SUBFAMILY EUTELIINAE
View Image Gallery of Subfamily Euteliinae

Penicillaria Guenée

Type species: nugatrix Guenée.

Synonyms: Bombotelia Hampson; Tamseale Nye (replacement name for Eleale Walker, a junior homonym) syn. n. (type species is plusioides Walker); Tibiocillaria Bethune-Baker syn. n.

The forewings have a margin with an obtuse central angle and are distinctively patterned in purplish red with strongly angled fasciae in most species; the submarginal is subapically prominent as a fine white line. The hindwings are basally white with a broad border of a slightly duller shade of the forewing colour.

The male antennae are bipectinate over the basal half to two-thirds, those of the female filiform in the nugatrix Guenée group (see below) but almost as bipectinate as in the male in plusioides, maculata and the two species previously placed in Tibiocillaria; they are less markedly bipectinate in females of dorsipuncta Hampson and lineatrix Walker (S. India, Sri Lanka).

The male eighth abdominal segment has a pair of coremata arising basally from the sternite; the tergite basally bears two anterior processes and
distally has two small, lateral, setose, membraneous lobes (Fig. 25). In the genitalia the valves are simple and the saccus very broad, relatively short; the valves bear an ampullate harpe and are relatively expanded at the apex in the simplex group, and somewhat so in jocosatrix; in other species the valves are of even width.

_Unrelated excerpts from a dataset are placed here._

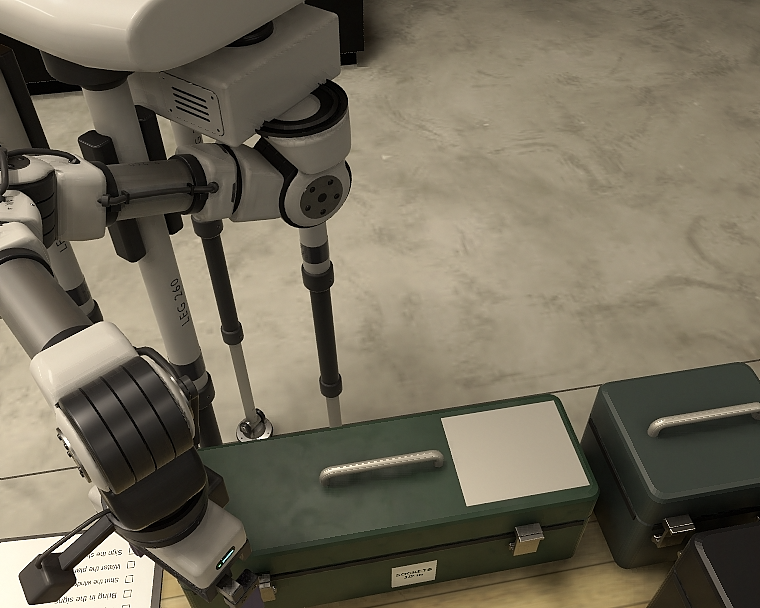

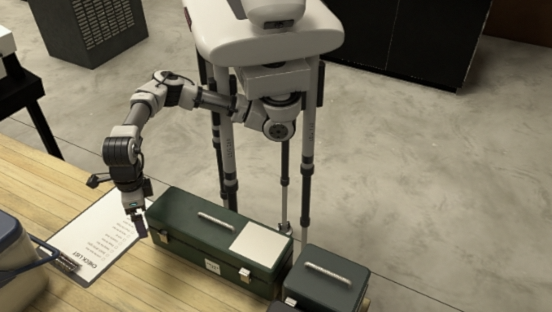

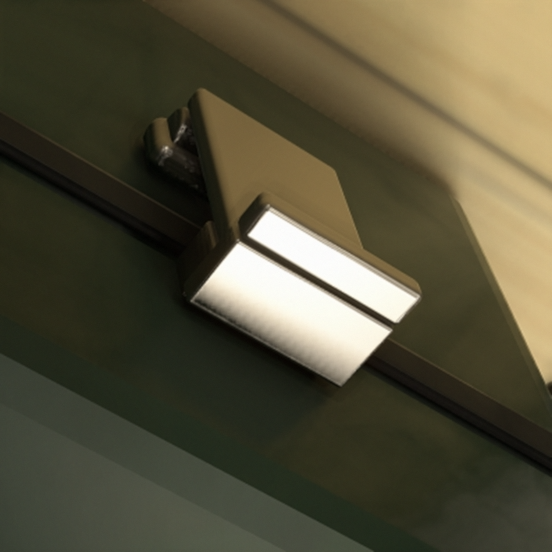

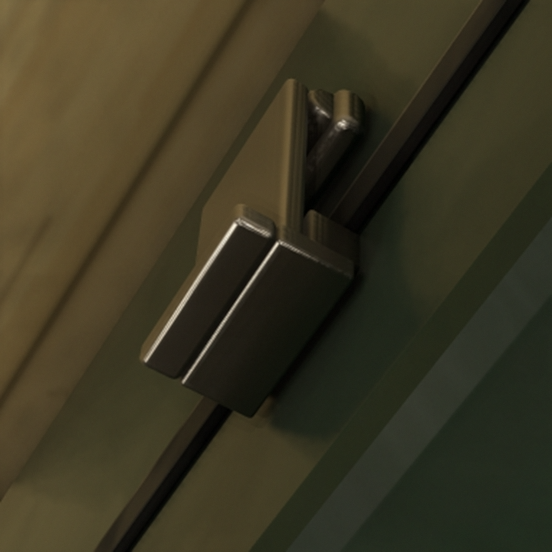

The uncus is narrow with a terminal spine in maculata and the sister-pair of species included in Tibiocillaria, dinawa Bethune-Baker (New Guinea) and magnifica Robinson (Fiji), both here placed in Penicillaria combs. n. In plusioides Walker and dorsipuncta Hampson it tapers to a point from a relatively broad base. In P. lineatrix Walker the uncus has a bifid apical portion, each part bearing serried ranks of cylindrical setae as illustrated for the Australasian Pataeta carbo Guenée by Holloway (1979, fig. 107:1); the sharing of this unusual character suggests that carbo may be a divergent member of the Penicillaria group.

The generic type species P. nugatrix Guenée, P. jocosatrix and the P. simplex group all have a short, broad, setose uncus with a blunt apex, unusual in the subfamily and probably serving to define the species as a nugatrix group within which simplex and allies form a subgroup. The simplex subgroup is most diverse in the Papuan Subregion, apart from the widespread species simplex and meeki Bethune-Baker. Other species included are: dinawa Bethune-Baker, dinawaensis Bethune-Baker, nigriplaga Warren (all New Guinea); auriplaga Bethune-Baker + rothschildi Warren (possibly conspecific; New Guinea and Sulawesi).

The aedeagus vesica is globular in most species except jocosatrix where there are several narrow lobes (Holloway 1979: fig. 197), and the anellus is finely and densely setose. The vesica bears between one and a dozen substantial cornuti.

The female bursa copulatrix is unadorned.

The genus Zobia Saalmuller (type species snelleni Saalmuller; Madagascar, Africa) has features of facies and male genitalia that suggest affinities with Penicillaria.

P. plusioides has a close ally, regalis Prout, described from Amboina (S. Moluccas) which must also be transferred to Penicillaria, comb. n.

The Australian taxon plumbea Walker was incorrectly assigned to Penicillaria (under its synonym Bombotelia) by Gaede (1937) and has characters of the male antennae and genitalia that indicate it should be transferred to Targalla Walker (q.v.), comb. n.